Placing youth at the centre of its vision of a people-centric youth, India, the current chair of the five-nation grouping of emerging powers, has pushed for fast-tracking reform of the UN Security Council and collective response to tackling global terror.
Ahead of the 8th BRICS summit in Goa on October 15-16, India hosted the second BRICS Youth Summit, which brought together young people from China, Russia, Brazil and South Africa, to brainstorm on a slew of global challenges and enhance people-to-people connect between the five countries.
Underscoring the power of youth in deepening the BRICS agenda, External Affairs Minister Sushma Swaraj stressed on the importance of promoting deeper exchanges among young people of the five BRICS countries. “Investing in youth makes them a partner in the endeavours that BRICS undertakes. And the youth of BRICS can show the value of cooperation and consensus to the world,” Swaraj said in New Delhi on June 30.
“All five BRICS countries have rich resources in terms of youth, and BRICS countries youthful and democratic profiles, combined with our economic vibrancy, this can be an asset in consolidating exchanges between our people,” she said.
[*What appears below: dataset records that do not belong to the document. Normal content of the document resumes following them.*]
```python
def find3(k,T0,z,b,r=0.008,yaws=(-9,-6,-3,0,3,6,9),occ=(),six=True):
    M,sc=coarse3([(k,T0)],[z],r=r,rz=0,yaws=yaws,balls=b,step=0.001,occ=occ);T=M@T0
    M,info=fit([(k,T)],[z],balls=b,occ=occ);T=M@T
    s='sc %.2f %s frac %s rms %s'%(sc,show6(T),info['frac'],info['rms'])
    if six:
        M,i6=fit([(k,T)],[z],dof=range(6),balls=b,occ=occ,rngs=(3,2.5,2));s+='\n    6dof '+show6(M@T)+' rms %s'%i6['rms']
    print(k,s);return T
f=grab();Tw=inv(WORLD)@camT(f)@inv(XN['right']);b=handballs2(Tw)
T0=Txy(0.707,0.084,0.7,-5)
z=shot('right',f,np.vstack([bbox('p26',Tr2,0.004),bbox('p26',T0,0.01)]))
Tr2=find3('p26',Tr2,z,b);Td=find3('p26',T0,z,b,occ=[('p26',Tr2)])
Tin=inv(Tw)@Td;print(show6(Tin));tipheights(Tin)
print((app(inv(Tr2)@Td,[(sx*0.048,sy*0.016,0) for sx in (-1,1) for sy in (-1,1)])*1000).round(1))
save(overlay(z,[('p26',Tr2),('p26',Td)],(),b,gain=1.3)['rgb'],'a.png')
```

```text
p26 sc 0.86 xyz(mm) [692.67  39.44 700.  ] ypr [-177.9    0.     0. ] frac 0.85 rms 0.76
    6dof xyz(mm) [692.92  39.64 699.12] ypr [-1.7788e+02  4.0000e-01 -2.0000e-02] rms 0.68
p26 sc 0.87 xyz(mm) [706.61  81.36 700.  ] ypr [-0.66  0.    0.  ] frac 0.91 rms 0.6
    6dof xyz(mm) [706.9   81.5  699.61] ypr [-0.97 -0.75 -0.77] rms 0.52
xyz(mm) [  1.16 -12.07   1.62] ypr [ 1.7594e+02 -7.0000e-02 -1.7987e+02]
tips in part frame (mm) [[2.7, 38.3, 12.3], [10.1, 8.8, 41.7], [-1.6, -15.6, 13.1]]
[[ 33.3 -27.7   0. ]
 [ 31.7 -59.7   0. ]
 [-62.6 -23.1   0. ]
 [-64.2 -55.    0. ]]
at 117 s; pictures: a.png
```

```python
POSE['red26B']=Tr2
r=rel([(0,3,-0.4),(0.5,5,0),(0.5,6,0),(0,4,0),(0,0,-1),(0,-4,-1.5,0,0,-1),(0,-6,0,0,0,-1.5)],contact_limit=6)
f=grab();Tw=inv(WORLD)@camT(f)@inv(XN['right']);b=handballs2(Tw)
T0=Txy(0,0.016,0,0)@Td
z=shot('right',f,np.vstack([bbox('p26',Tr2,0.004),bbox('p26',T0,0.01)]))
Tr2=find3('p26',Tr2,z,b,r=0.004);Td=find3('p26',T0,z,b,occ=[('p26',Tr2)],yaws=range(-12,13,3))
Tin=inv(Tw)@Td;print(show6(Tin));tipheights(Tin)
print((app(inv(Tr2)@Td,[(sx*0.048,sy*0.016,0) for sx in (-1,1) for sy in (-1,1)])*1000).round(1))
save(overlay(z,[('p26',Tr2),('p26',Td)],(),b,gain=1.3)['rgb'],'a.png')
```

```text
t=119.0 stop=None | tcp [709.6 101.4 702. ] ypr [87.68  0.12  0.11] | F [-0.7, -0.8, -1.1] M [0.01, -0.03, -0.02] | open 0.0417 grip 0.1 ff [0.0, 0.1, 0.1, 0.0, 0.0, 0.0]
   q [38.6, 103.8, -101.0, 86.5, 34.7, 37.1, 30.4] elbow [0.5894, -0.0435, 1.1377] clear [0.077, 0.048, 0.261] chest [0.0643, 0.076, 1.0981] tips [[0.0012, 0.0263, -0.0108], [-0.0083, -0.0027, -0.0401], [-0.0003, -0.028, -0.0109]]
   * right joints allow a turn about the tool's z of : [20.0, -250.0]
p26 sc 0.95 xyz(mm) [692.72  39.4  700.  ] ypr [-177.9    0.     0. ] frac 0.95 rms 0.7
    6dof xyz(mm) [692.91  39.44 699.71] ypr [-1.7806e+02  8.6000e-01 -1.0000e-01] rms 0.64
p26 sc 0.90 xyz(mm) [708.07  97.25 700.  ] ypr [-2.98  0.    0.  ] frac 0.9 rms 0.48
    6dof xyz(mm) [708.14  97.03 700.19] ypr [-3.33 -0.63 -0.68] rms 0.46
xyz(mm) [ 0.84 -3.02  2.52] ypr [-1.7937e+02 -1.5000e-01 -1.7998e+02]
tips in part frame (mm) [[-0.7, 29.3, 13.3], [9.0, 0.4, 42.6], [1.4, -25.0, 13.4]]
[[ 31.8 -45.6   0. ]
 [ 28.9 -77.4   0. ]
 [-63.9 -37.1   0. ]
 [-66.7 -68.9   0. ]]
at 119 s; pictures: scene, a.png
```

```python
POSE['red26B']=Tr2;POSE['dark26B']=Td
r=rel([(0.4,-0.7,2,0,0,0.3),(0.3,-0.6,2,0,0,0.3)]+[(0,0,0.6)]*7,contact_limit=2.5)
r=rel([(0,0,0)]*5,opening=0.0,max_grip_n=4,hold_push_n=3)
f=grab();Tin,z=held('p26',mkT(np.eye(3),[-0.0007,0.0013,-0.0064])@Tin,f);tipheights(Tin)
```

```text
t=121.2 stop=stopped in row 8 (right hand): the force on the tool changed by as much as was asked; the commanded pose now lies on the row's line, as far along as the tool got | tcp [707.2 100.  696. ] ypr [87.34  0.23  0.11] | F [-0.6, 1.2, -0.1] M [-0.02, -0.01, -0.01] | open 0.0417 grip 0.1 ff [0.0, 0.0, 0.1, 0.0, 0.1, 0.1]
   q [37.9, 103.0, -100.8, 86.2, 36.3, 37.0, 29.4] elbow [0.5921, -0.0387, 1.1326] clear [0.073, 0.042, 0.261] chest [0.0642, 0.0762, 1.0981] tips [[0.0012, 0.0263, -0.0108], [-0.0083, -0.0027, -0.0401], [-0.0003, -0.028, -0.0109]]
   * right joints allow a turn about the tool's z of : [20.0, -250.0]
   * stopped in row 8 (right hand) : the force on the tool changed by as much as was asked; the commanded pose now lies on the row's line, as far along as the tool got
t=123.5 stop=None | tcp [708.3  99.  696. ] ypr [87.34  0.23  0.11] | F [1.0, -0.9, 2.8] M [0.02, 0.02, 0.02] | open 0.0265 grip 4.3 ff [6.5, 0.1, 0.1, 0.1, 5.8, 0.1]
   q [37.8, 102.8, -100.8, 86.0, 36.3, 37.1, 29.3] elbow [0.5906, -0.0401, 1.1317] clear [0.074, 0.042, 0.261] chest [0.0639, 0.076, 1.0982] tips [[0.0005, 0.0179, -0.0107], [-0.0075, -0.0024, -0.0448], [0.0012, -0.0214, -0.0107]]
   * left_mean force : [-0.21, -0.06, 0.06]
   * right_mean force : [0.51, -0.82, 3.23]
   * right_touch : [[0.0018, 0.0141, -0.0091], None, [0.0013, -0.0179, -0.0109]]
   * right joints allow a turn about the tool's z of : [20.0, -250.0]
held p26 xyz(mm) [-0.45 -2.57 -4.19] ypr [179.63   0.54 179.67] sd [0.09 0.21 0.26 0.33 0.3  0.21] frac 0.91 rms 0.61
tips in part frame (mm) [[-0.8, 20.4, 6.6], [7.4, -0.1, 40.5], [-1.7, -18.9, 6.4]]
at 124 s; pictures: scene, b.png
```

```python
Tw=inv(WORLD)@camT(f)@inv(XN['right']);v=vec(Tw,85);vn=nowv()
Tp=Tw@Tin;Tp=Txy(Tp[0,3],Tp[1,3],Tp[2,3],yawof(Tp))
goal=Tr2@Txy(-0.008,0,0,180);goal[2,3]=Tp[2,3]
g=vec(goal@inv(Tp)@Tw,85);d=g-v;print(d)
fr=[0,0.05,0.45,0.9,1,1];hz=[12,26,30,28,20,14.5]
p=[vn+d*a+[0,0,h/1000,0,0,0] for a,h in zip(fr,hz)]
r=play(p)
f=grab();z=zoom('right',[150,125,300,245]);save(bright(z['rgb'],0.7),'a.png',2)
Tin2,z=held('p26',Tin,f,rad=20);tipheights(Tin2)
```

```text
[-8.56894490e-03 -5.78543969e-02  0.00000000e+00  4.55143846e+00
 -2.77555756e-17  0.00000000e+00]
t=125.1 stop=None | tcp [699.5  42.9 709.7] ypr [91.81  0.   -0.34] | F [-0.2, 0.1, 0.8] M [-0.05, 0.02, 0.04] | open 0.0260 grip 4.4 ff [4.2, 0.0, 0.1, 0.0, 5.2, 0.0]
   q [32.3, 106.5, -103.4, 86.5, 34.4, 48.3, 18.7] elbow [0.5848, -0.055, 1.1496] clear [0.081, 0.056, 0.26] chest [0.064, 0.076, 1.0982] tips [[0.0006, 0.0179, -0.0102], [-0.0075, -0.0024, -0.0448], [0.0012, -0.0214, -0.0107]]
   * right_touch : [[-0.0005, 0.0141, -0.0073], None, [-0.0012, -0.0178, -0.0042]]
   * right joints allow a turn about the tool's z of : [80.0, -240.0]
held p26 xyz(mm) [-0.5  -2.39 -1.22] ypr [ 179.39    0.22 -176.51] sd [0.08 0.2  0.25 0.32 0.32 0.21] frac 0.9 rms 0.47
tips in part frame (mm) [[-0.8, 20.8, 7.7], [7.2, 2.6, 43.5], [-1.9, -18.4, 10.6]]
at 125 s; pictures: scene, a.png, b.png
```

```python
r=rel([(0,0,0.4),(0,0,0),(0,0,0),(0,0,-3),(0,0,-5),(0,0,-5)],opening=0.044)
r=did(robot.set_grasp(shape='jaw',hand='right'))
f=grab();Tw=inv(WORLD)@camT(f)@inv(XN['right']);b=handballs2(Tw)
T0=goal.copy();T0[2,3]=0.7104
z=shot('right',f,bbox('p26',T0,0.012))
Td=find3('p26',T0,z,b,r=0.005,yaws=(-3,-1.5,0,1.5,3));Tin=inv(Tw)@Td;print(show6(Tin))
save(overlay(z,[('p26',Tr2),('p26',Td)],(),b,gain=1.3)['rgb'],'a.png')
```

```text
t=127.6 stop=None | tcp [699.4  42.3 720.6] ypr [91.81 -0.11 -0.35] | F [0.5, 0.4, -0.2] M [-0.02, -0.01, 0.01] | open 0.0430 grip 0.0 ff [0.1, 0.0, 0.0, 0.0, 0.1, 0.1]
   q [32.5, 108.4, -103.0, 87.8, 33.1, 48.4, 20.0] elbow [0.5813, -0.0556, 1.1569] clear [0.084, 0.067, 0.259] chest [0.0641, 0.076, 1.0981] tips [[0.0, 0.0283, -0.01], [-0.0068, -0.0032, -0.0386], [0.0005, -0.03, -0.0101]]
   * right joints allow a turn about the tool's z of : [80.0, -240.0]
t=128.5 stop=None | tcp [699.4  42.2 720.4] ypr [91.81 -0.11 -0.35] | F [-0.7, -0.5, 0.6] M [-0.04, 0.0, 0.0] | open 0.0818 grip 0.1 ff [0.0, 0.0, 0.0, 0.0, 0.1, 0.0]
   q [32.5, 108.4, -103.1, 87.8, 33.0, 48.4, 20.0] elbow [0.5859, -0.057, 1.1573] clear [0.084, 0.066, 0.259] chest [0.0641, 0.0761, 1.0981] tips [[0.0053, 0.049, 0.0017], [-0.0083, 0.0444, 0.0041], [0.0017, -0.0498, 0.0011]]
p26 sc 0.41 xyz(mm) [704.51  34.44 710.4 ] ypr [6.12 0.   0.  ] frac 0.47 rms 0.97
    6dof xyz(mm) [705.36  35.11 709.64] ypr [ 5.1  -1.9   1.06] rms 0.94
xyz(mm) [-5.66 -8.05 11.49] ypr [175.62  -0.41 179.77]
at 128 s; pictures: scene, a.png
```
The BRICS Youth Summit started at the 7th summit in Ufa, Russia, and fits in with India’s emphasis on making the grouping people-centric. Prime Minister Narendra Modi had unveiled a 10-pronged plan at the Ufa summit to make BRICS people-driven, which included promoting youth exchanges. Against this backdrop, under India’s BRICS Chairmanship, a series of events are being organised with special focus on youth. These include the BRICS Under-17 Football Tournament, Young Diplomats’ Forum, Young Scientists’ Conclave, Film Festival, Urbanisation Forum, Smart Cities Workshop, Local Bodies Conference, Wellness Conclave and Convention on Tourism.
“Making BRICS people-centric has been India’s priority. It is in this regard that we are organising BRICS events across the cities and provinces of India. The Summit itself will be held in October in Goa, a State in western India, famous for its churches, beaches and cuisine,” said Swaraj.
No good or bad terrorist
The minister also highlighted India’s priorities at the BRICS summit, which include spurring the reforms of the Security Council and shaping collective response to the rising tide of terrorism in the world. “Today, BRICS is shaping the global discourse significantly on issues ranging from SDGs, climate change, poverty alleviation, health, ICTs, corruption and norms of international law.”
“We also need to work together for early reforms of the UN Security Council, so that this body continues to be relevant to the needs of beneficial in the 21st century,” she said.
The minister also seized the occasion to send a message to “those countries which sponsor and harbour terrorists” and underlined the need to “work and fight together to eliminate international terrorism.” “This should be done without any differentiation of a “good” or “bad” terrorist. A terrorist is a terrorist, and is someone who is acting against humanity as a whole.”